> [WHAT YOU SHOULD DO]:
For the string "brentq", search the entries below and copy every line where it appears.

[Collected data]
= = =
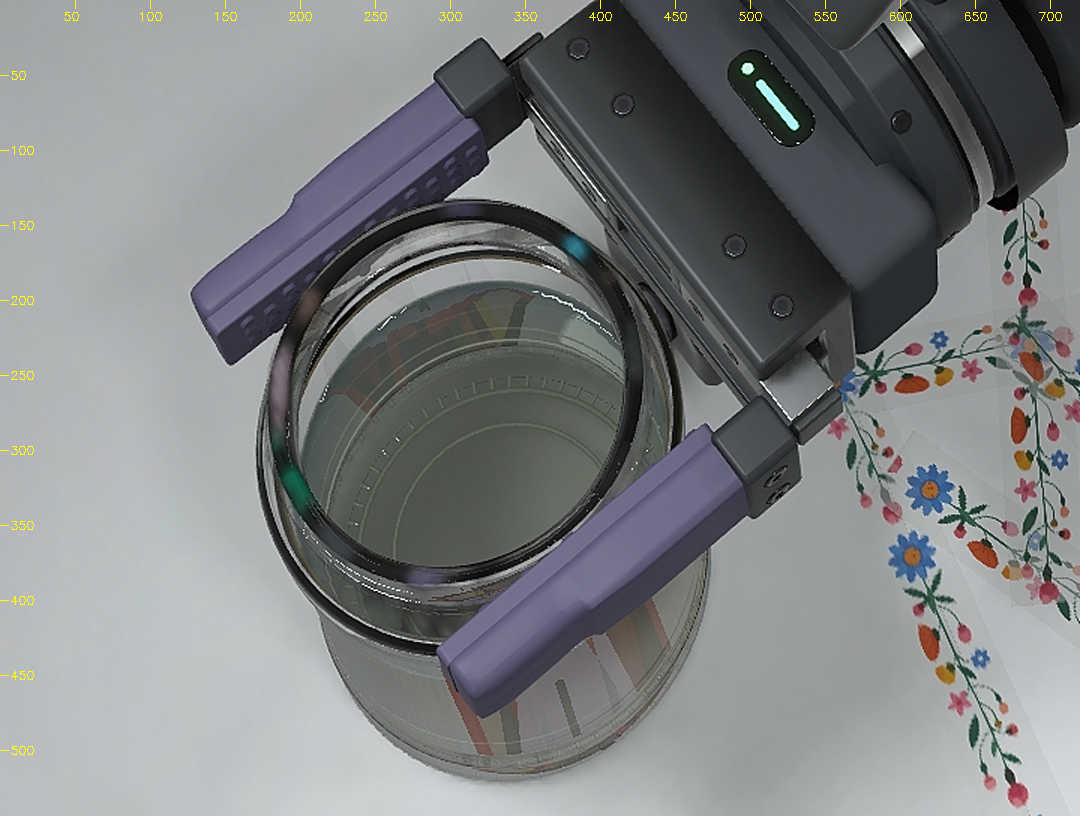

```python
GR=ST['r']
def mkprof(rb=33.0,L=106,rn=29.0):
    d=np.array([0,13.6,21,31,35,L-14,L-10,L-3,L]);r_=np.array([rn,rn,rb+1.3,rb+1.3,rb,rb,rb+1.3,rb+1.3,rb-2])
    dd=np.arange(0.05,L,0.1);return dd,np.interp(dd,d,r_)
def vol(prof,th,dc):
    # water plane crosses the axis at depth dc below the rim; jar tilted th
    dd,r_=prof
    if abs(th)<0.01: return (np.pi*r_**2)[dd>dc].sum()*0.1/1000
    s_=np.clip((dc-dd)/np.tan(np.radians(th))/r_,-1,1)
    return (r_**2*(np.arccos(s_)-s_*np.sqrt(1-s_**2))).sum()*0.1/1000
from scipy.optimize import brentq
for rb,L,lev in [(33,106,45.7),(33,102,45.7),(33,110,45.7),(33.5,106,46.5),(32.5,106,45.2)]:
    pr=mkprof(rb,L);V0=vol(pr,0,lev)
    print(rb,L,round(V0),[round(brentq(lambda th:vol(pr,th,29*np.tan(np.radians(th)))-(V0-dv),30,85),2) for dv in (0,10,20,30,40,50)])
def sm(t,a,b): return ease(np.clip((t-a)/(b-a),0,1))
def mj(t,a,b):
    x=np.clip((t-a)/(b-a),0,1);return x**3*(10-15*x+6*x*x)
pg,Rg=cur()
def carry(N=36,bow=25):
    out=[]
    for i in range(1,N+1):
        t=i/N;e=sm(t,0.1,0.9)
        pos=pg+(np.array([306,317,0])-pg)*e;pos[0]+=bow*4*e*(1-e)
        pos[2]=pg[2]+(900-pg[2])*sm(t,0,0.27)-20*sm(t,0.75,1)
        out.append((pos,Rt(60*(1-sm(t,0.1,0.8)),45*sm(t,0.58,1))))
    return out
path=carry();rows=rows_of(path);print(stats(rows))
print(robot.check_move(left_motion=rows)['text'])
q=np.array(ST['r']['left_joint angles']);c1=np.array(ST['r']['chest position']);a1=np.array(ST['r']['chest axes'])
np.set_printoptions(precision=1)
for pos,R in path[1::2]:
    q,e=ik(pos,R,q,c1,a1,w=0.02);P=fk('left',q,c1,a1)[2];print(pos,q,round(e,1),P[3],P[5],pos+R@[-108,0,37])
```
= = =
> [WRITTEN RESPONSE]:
from scipy.optimize import brentq
    print(rb,L,round(V0),[round(brentq(lambda th:vol(pr,th,29*np.tan(np.radians(th)))-(V0-dv),30,85),2) for dv in (0,10,20,30,40,50)])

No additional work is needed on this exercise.